Global negotiations and alliances are one path. Isolation and hatred are another. I’ll leave it to you to decide where the best hope lies….
mikey
Director of National Intelligence Dennis Blair delivered the annual Worldwide Threat Assessment briefing to the Senate intelligence committee today,
This made me think of Colbert’s Threat Down. Maybe I watch too much TCR and TDS.
I believe al Qaeda is a grave threat, though part of the threat is managing to sick the US of fellow Muslims.
Al Qaeda’s dreams that a Muslim nation united again will come into being due to war may be ridiculous. But it knows that if Obama manages to make peace with some Muslims, al Qaeda will become total outsiders like they were before 9/11 when almost the entire Muslim world was disgusted with Taliban extremism.
Bush and bin Laden preferred to fight in Iraq. For Bush better than in the US and for bin Laden better than in Pakistan. But the unsigned agreement to limit the war mostly to Iraq is over under Obama.
For more details go to,
http://capitolhillblue.com/cont/node/15268
RichardKanePA google RichardKanePA
For 68 years ever since Pearl Harbor America has lived with fear, at first fear of other great powers then fear of terror.

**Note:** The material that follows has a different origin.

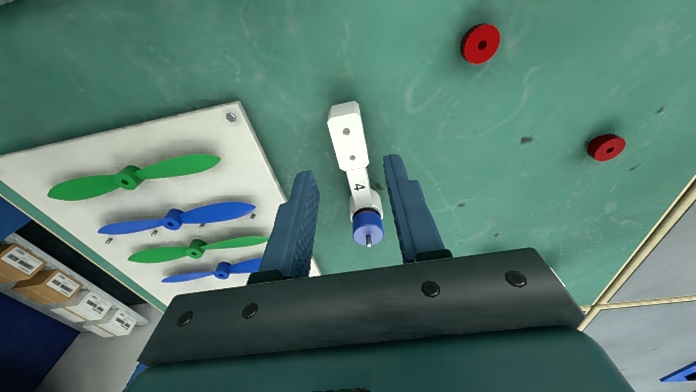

Now the President, the opposition party, and people on the street are worried about other things instead. Bin Laden likes economic targets the attack of the Twin Towers was an attack on what was called the financial center of the US and in the doctors plot cryptically warned three months earlier by, “Those who heal you will kill you” was meant to stop the US and Britain from hiring doctors and engineers from abroad. German business one might remember said their economy was hurting severly from being unable to hire computer experts from abroad,
http://capitolhillblue.com/cont/blog/2419
By the way mikeyhemlok in the comment above. If the world economy continues to wither, stimulosus attempts by encouraging Detroit to have fuel efficient cars and tax credits for homeowners to weatherize homes will backfire because a bad world economy means temporarily plenty of cheep fuel. So the fewer people who are buying will again avoid American goods.
If someone manages to keep a job in a disastrous economy with shrinking wages. By having a big old car, and picking up and charging fellow employees on the way to work will prevent him from having to walk 30 miles to get to his job, and prevent the boss from laying him off till the very end.
The results of what Obama and the US does will partly be dependant what other countries succeed at doing or not, with a couple of groups such as al Qaeda believing they have a stake in things not working out.
I can’t mention World Government coordination without some people going bananas, but any stimulus plan needs to be pegged to keep changing in relationship to where the world economy is at, at the moment.